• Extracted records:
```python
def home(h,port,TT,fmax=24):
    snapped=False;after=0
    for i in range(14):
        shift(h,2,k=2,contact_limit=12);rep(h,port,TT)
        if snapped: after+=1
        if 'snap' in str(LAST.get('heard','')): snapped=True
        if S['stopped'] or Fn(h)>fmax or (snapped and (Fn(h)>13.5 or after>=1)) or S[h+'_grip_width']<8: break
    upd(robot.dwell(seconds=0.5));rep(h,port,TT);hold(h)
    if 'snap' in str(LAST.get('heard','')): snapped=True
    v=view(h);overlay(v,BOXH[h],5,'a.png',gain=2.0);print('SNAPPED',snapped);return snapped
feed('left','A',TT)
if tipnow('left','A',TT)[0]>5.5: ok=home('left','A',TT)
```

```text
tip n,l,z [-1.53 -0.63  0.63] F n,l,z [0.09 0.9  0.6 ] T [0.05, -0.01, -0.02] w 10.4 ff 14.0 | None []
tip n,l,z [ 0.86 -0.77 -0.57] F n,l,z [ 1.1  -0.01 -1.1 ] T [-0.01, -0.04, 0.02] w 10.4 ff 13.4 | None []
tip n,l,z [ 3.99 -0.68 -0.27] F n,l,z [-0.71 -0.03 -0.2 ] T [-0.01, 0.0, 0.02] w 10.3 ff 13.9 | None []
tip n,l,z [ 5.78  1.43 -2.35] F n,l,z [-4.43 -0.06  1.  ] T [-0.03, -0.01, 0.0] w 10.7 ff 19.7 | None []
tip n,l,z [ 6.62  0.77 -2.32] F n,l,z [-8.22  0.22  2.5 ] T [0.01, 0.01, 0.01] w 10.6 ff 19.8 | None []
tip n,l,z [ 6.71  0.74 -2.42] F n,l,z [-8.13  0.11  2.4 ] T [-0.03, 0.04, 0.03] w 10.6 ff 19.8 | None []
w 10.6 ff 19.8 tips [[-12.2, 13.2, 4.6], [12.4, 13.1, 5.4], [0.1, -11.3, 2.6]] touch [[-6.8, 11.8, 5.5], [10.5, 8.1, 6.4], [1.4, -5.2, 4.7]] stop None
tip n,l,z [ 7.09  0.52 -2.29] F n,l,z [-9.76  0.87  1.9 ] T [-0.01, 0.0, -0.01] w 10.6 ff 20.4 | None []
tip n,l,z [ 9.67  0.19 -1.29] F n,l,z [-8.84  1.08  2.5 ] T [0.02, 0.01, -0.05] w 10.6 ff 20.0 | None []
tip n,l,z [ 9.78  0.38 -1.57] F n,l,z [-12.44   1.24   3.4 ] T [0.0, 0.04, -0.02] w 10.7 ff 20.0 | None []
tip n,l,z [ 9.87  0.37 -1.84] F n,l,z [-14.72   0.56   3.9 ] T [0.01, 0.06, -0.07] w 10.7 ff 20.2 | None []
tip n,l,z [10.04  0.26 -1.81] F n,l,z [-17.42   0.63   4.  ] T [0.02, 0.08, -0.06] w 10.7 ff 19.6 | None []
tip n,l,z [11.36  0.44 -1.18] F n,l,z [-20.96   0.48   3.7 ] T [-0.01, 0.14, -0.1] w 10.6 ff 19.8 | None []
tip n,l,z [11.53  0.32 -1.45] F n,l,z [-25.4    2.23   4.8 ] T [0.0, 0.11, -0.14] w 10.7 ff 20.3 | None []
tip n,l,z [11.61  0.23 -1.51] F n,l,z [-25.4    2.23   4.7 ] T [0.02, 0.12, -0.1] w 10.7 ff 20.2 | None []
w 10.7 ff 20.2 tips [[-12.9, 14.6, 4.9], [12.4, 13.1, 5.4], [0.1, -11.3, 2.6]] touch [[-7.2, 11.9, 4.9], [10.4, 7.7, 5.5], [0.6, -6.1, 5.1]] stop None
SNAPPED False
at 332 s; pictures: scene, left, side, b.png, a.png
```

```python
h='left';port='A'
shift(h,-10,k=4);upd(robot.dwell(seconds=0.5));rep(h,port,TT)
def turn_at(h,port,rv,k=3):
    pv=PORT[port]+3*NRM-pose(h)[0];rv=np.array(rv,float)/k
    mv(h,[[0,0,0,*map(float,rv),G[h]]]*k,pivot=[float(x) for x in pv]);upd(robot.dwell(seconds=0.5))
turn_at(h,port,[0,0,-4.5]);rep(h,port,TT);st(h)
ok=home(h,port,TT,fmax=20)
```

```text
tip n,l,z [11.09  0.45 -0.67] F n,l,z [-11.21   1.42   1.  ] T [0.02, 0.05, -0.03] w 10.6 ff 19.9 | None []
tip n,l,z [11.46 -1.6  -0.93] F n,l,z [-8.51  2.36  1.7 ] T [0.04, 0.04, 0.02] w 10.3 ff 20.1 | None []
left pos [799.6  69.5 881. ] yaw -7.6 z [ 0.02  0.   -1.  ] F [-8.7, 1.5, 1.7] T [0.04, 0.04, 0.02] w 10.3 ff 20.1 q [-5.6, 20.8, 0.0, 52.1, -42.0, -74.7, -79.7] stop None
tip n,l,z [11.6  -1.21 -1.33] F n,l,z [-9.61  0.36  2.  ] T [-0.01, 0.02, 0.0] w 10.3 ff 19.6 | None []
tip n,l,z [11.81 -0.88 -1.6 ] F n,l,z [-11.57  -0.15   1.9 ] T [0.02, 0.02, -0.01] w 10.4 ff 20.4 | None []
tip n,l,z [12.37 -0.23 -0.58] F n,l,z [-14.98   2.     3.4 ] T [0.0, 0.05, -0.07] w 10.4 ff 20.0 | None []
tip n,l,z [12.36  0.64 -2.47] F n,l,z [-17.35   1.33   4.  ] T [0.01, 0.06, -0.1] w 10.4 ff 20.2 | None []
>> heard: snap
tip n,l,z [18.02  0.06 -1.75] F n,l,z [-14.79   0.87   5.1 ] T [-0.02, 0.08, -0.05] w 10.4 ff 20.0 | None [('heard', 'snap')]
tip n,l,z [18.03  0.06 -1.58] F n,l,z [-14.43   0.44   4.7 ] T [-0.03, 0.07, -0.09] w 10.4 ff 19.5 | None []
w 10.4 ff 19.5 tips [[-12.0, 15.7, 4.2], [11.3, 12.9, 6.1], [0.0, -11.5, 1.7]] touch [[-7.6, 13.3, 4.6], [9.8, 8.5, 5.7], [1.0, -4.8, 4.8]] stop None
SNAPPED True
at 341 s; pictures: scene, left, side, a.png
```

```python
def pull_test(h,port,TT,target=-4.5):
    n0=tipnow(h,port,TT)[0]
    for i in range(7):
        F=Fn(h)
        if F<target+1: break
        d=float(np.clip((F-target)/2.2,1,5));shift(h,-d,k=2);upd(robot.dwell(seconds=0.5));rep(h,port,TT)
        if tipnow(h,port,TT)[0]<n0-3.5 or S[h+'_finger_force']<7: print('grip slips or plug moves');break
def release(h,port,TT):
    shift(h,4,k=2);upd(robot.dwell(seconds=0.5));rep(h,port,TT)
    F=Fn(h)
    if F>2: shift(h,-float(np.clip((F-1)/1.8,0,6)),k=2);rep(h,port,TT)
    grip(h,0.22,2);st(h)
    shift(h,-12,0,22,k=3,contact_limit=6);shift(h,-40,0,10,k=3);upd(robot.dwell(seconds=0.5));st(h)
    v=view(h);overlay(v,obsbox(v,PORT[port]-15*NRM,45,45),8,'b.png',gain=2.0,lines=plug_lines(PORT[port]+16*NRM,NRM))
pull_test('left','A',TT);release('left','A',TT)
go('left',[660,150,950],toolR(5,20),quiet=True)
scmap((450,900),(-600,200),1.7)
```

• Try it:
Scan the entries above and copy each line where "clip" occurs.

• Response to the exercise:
        d=float(np.clip((F-target)/2.2,1,5));shift(h,-d,k=2);upd(robot.dwell(seconds=0.5));rep(h,port,TT)
    if F>2: shift(h,-float(np.clip((F-1)/1.8,0,6)),k=2);rep(h,port,TT)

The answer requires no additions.